Walter Kuehr Dies, ‘Main Squeeze’ Closes, New York – USA

‘Main Squeeze’ accordion store
Walter Kuehr‘Main Squeeze’, the accordion shop on Essex Street, West Side, New York, has closed following the death of its longtime owner German-born Walter Kuehr on January 2nd.

Marianne De Marco, a former student who helped him run the store when he was away, commented “He was so generous and he was so in love with music”.

Walter Kuehr, who been battling lymphoma for the past seven years, was 59 years old. Kuehr opened the shop in 1996, where he sold new and used accordions, repaired instruments and gave lessons, becoming became known as “the accordion guru of the Lower East Side,” according to his ex-wife and close friend Claire Connors.

The shop drew accordion enthusiasts, curious passersby, and famous musicians like Weird Al Yankovic, Sheryl Crow, Emmylou Harris and Sean Lennon, who stopped in about nine months ago. “Of course Walter didn’t know who he was because he didn’t care about celebrities,” Connors said.

During the store’s 19-year run, Kuehr also started a nine-piece Latin jazz and lounge act called The Last of the International Playboys and an 18-piece, all-female accordion group called the Main Squeeze Orchestra (picture below), which appeared on ‘America’s Got Talent’ in 2010.

Walter Kuehr began playing accordion when he was 6 years old in Germany.
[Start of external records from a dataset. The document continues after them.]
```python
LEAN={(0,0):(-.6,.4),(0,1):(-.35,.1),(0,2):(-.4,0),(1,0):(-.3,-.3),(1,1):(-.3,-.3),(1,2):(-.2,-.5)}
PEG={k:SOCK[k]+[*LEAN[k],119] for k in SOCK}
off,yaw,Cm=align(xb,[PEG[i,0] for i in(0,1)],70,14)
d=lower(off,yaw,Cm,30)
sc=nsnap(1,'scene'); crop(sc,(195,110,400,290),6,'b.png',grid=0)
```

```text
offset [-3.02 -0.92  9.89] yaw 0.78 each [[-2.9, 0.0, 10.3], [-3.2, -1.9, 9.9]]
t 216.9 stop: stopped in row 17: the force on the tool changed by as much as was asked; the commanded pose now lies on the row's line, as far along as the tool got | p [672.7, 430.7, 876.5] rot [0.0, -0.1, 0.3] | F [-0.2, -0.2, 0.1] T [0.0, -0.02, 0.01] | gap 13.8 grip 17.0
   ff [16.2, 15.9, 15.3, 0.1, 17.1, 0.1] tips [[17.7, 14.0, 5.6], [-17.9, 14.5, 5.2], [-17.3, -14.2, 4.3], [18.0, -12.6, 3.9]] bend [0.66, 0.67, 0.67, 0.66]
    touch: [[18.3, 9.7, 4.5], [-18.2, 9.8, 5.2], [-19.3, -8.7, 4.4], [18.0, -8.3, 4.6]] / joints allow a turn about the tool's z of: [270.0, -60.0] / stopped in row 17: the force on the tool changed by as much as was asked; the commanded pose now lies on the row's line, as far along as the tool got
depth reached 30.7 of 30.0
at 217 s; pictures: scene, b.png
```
He grew up to be a musician and moved to the USA after he received a scholarship to study at Harlem’s Jazzmobile in 1988.
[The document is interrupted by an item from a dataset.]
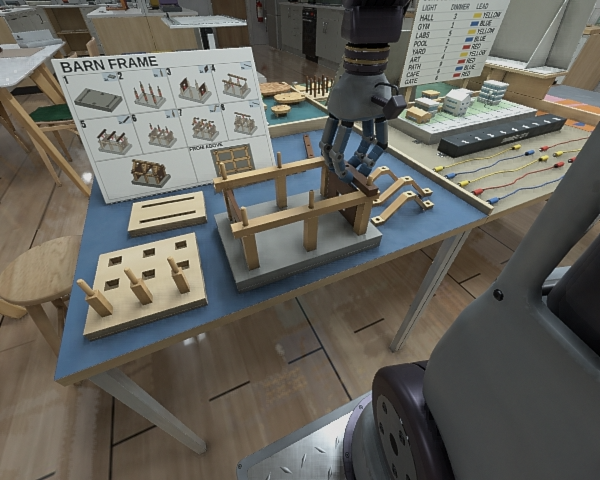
DeMarco and Connors remembered Kuehr as a funny, kind and generous man. “When you met him, he made you feel like you were the only person in the room and the most special person in the room,” Connors said. They called his passing and the store’s closure as “devastating”.

DeMarco said the store will hold one last sale before it is cleared out on January 15th. While accordions will not be for sale, customers can stop by on Saturday and Sunday from 10am to 6pm to purchase other items inside Main Squeeze, like vinyl records, display cases and little accordion figurines from a collection Kuehr built up over the years, she said.

Prices will range anywhere from 25 cents to about $30. "We're not trying to make big bucks, it's more about folks stopping by who want a tiny memento of Main Squeeze," DeMarco said.

Friends and family will also remember Kuehr at a private memorial ceremony in NoHo, DeMarco said, but are planning to publicly celebrate his life in an event next month. Connors said they hoped to have it on Valentine’s Day. “It was his favorite holiday,” Connors said. “He was a huge romantic.”